I admit – due to my lack of experience with high level play – I have a hard time separating "this is what makes a good high level adventure" vs. just "this is what makes a good adventure period." For example, when I'm presenting challenges/obstacles to the players, even with a random encounter (what I think you meant by "bump in the road"), they're always serving double or triple duty – maybe foreshadowing, maybe providing a clue, maybe illuminating some worldbuilding, maybe hooking a specific PC, maybe draining resources too. So that line between
this is just good practice VS
this is a change to make in your approach to high level... is muddy for me.

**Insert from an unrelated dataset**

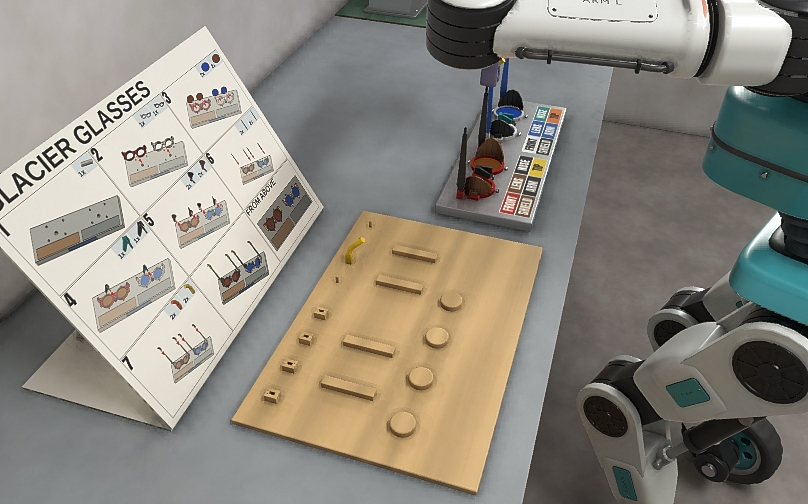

I notice when you mention the knife's edge swinginess of high level play, you cited two spells. I wonder, in your experience, is the swinginess of high level MAINLY associated with specific save-or-suck spells? (i.e. and not other PC or monster features) Could your group enjoy high-level without those save-or-suck spells being implemented in such a swingy way? Or is it precisely that swinginess that they enjoy?
But back to your question, the largest factor at our table is decision paralysis, on both sides of the screen. Lots of reasons for this:
- So many spells! As I mentioned, wish is a big contributor to this.
If
wish could not emulate an existing spell, would that help address this issue? Or is that just a pebble in the oceanic problem of "so many spells"? And is it a problem during character level up OR is it a problem during play scanning their spell list like
@Shardstone mentioned?
- When players know they're facing Legendary Resistance, they want to strategise more thoroughly. Lots of discussion. I know it's in my gift to curtail this stuff, but if the players are enjoying themselves, I don't feel inclined to. The only rule for how long an encounter should take is when it stops being fun.
Sorry for bombarding you with questions. Are you specifically saying that the
Legendary Resistances mechanic triggers your players to strategize more intently/slowly in order to push through the monster's auto-saving throws? Or are you saying more generally when they know they're facing a boss/legendary monster – the thing they've been saving their powers up for – they then strategize to optimize their effectiveness more (irrespective of it actually having Legendary Resistances)?
What I'm driving at – does the
Legendary Resistances mechanic become (more) problematic at high level by contributing to longer combat times due to an "add on" effect of triggering player careful/slow strategizing?
- High cost of failure. A single wrong move can disadvantage the whole party. No-one wants to be the one that caused the TPK (especially of a long-running campaign). Even experienced players start couching their actions in terms of a questions, not statements.
I'm curious is this basically restating the "spells that save-or-suck" problem"? Or is there more to the High Cost of Failure that's unique or more pronounced at high-level? For example, are you talking about a specific experience with the stunned condition being more common among higher tier monsters?
What I'm driving at – How much of this "excessive risk aversion at high level" is normal emotional attachment after playing with a group for a while? Versus how much is a construct of 5e's mechanics?